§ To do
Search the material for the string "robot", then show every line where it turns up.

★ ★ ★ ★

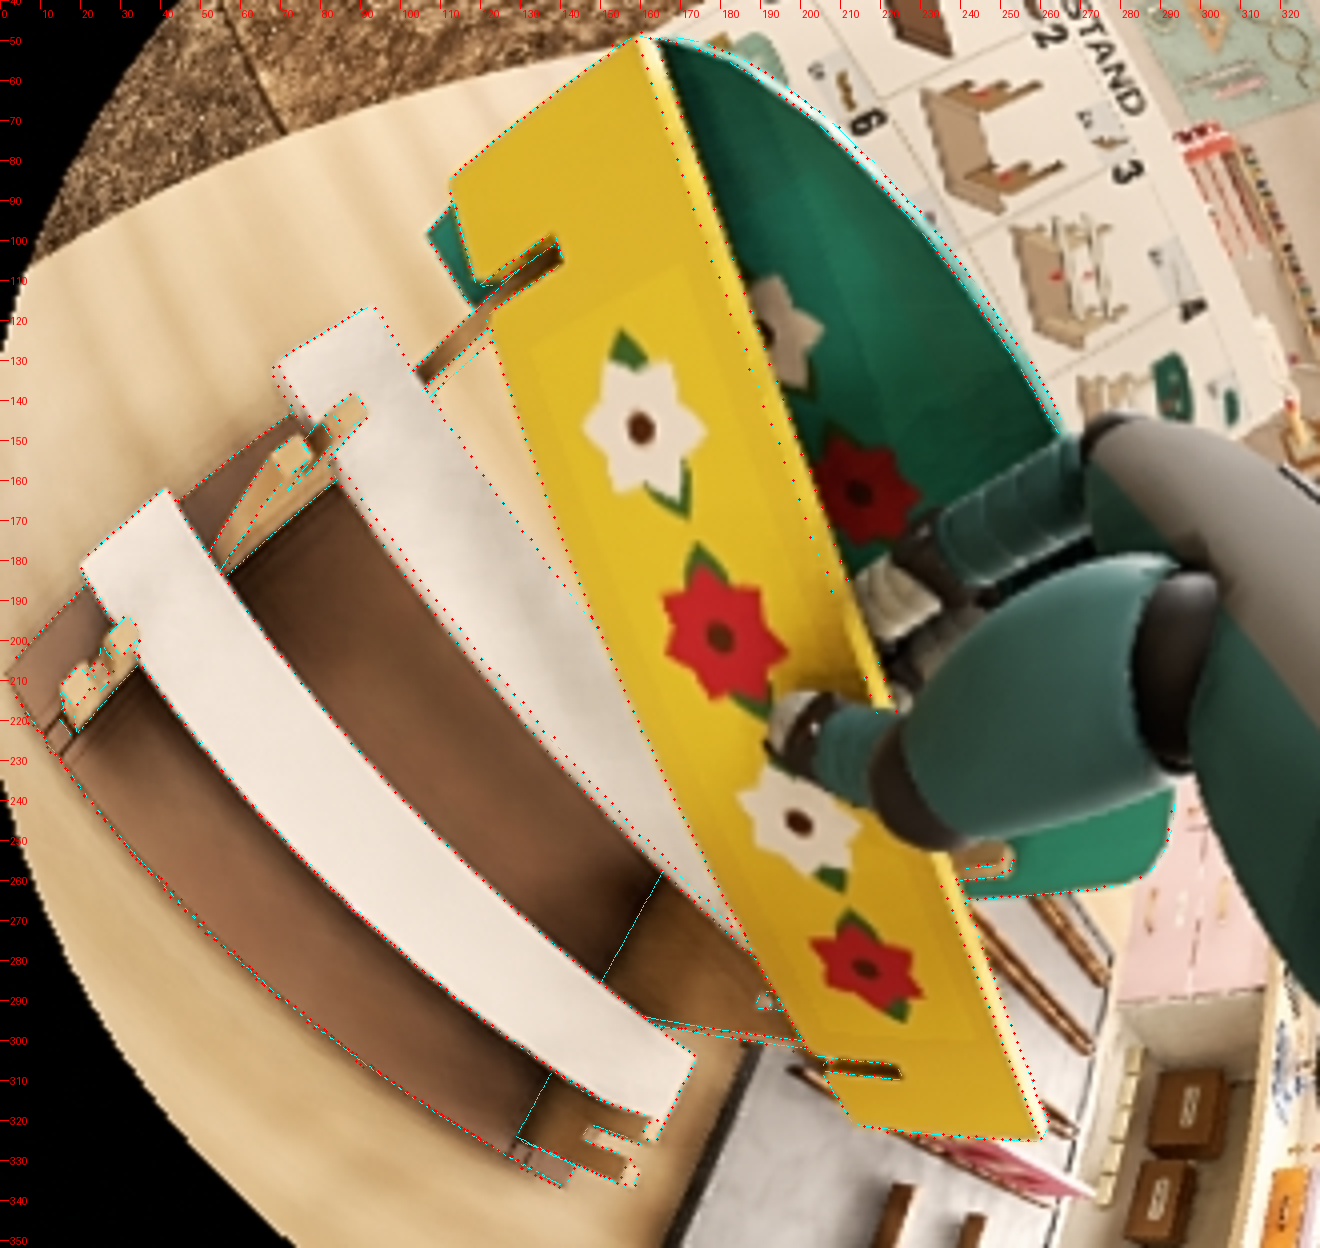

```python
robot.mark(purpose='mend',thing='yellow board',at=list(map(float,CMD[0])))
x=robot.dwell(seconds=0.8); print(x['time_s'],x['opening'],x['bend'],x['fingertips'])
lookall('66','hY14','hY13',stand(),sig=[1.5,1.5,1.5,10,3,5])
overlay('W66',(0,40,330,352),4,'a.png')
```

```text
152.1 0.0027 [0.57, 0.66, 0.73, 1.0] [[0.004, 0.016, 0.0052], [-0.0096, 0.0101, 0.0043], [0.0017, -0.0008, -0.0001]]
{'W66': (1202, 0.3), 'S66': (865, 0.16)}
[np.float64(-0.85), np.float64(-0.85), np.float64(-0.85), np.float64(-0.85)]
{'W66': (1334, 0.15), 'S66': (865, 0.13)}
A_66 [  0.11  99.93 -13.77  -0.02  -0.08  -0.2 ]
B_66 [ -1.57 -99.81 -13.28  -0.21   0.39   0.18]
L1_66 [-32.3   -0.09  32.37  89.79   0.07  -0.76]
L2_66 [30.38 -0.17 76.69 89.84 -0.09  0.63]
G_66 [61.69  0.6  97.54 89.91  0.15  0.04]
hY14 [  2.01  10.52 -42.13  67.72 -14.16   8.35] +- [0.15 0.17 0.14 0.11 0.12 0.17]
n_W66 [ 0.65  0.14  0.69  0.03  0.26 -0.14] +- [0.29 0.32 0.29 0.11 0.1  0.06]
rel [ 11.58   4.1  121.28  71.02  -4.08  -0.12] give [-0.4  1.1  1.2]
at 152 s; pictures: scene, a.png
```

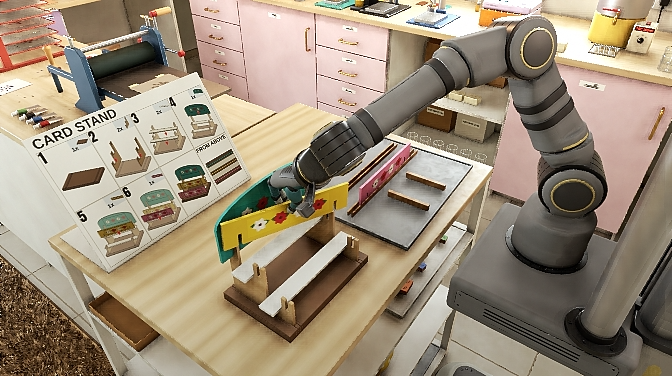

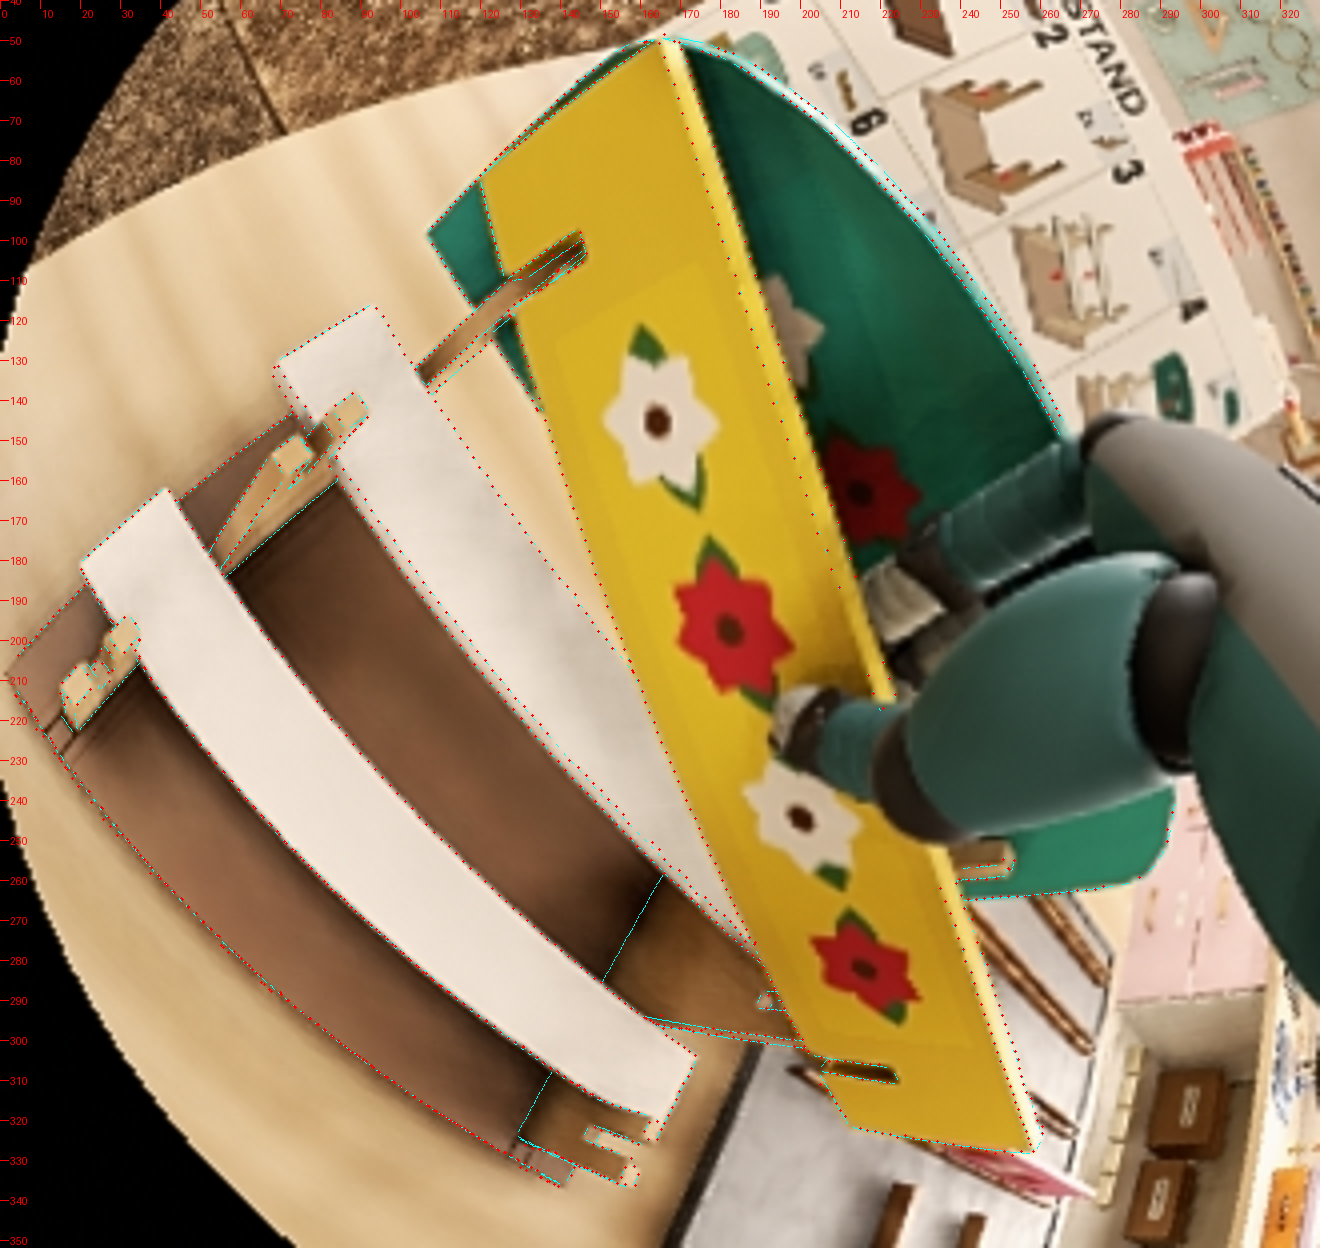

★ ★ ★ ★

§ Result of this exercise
robot.mark(purpose='mend',thing='yellow board',at=list(map(float,CMD[0])))
x=robot.dwell(seconds=0.8); print(x['time_s'],x['opening'],x['bend'],x['fingertips'])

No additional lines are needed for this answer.